Il periodo d’oro di Cianflone, però, termina intorno alla fine del 2011, a causa di dissidi interni alla cosca, in particolare per il ridimensionarsi del ruolo di Bonaddio, principale sponsor dell’imprenditore, che viene scalzato nella gestione degli affari da Giuseppe Giampà. I dissidi nel clan sarebbero nati perché i conti non tornavano nella riscossione dei proventi del racket ma questo dimostra – hanno detto gli inquirenti in conferenza stampa – soprattutto la labilità della fortuna acquisita ponendosi sotto l’ala protettiva del gruppo criminale. Giuseppe Giampà intende riproporre Piacente quale imprenditore di riferimento del clan. «All’interno della cosca gli equilibri si spostano sull’uno o sull’altro imprenditore in ragione delle dinamiche interne all’organizzazione criminale», spiega il procuratore Bombardieri. 

COLPIRE I CLAN SUL PATRIMONIO «Bisogna colpire i clan sul patrimonio perché è l’unico vero punto debole delle cosche. Arrestare la gente significa comunque consentire ad altri di prendere il loro posto. Sottrarre loro i patrimoni che vengono illecitamente accumulati significa, invece, rendere vana e inutile tutta l’attività che hanno posto in essere e significa riaffermare quella possibilità di libero mercato e libera iniziativa economica che consenta agli imprenditori onesti di lavorare», ha concluso il procuratore aggiunto della Dda. 

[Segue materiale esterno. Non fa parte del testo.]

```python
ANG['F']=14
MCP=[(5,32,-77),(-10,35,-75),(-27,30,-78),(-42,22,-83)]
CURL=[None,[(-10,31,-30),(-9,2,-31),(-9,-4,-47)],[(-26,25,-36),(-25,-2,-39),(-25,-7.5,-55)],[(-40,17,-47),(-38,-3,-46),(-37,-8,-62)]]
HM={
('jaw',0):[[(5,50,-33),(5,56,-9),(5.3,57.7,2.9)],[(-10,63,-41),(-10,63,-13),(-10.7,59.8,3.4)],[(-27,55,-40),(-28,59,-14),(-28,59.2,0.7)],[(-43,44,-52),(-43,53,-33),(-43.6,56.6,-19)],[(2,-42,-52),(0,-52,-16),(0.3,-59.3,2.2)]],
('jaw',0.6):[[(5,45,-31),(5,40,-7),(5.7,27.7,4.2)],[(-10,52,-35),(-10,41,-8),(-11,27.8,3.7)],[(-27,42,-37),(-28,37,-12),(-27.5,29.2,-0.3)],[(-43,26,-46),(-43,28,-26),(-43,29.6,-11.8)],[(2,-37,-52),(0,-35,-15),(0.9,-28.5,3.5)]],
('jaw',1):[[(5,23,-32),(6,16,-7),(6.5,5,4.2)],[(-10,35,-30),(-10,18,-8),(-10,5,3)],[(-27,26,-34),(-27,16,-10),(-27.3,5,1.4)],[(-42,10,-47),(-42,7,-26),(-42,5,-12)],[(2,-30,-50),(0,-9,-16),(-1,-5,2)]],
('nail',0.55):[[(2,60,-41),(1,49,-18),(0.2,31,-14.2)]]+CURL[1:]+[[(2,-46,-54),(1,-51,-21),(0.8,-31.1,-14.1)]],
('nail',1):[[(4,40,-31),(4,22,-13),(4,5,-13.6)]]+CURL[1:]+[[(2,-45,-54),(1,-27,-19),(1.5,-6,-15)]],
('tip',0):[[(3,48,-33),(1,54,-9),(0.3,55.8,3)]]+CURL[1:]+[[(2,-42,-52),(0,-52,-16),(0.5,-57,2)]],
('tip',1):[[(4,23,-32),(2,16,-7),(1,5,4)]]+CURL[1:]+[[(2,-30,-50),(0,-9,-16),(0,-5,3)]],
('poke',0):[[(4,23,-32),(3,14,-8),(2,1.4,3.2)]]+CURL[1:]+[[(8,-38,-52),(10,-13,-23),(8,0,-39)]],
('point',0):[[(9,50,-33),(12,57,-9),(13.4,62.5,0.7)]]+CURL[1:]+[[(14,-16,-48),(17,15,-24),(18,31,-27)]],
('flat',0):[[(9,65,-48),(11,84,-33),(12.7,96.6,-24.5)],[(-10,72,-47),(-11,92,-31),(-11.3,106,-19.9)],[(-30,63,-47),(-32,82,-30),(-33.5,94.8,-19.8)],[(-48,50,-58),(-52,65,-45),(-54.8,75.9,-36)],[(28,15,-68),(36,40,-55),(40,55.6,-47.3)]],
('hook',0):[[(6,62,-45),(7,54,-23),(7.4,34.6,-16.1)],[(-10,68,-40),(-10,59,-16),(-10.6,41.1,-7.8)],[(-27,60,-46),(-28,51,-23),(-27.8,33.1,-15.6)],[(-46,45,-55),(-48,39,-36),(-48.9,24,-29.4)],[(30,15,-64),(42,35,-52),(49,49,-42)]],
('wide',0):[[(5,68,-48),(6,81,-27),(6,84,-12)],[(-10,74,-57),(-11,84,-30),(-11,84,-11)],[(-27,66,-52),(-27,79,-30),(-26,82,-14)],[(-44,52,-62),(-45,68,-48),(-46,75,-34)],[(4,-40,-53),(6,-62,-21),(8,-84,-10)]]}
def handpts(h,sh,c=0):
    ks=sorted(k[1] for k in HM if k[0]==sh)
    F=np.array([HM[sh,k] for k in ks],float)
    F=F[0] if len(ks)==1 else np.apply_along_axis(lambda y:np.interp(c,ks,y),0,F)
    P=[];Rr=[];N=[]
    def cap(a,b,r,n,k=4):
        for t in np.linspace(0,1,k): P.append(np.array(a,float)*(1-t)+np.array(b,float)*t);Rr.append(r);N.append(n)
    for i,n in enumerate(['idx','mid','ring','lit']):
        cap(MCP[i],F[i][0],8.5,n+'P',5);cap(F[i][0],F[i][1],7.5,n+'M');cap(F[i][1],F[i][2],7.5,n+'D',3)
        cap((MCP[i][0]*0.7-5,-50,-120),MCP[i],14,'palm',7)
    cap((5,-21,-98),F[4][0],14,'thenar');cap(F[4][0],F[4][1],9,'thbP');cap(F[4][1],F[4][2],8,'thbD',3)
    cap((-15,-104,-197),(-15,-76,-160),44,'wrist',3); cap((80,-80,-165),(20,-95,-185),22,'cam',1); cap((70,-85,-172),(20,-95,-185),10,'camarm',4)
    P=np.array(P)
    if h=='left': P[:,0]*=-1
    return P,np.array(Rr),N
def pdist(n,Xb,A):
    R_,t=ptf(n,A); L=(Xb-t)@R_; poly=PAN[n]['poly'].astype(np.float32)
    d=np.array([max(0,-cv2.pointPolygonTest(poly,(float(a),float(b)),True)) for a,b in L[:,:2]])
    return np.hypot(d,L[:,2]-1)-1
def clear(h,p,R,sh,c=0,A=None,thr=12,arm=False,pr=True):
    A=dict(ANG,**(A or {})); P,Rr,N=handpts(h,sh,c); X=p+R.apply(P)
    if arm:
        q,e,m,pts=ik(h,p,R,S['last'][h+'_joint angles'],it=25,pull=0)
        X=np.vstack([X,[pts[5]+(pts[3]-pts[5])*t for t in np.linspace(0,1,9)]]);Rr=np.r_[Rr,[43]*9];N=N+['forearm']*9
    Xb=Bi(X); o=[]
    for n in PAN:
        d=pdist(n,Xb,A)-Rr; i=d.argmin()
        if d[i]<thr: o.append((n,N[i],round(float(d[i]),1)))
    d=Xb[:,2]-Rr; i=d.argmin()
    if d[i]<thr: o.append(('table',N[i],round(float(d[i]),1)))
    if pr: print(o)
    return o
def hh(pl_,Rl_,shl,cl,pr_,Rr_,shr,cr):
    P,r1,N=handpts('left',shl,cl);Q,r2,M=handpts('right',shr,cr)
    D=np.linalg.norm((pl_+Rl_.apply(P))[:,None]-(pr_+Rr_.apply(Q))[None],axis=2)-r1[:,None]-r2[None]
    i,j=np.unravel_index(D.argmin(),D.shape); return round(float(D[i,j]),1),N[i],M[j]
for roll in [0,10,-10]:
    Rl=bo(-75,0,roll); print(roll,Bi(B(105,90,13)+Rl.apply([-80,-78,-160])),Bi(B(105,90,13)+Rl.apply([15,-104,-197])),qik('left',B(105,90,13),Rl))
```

Secondo il capocentro della Dia di Catanzaro, Antonio Turi, «con l’operazione Piana si pose l’accento su una certa imprenditoria». Due i sequestri scaturiti da quella indagine: uno nell’agosto 2014 e infine quello odierno. Il decreto di confisca contro Cianflone è scaturito dalle dichiarazioni dei collaboratori che individuavano i comportamenti di certa imprenditoria «che veniva coinvolta dalle dinamiche interne alla cosca», ha sottolineato Turi. «Questi imprenditori di riferimento – prosegue il dirigente della Dia – non avevano soltanto un ruolo passivo, beneficiari della cosca nel monopolio delle forniture di calcestruzzo e altri materiali, ma avevano un ruolo attivo nel favorire la cosca, nel favorire l’infiltrazione della criminalità organizzata nel tessuto economico e sociale sano, stravolgendo le regole del libero mercato».
Il ruolo della ditta Cianflone era tale che le altre ditte, pur di non avere fastidi, pur di “mettersi a posto” erano esse stesse a cercare gli imprenditori di riferimento come Cianflone, per far sì che trattassero, che facessero da tramite, con la cosca Giampà per sistemare le questioni relative alle estorsioni o i problemi su chi doveva lavorare sul territorio di Lamezia.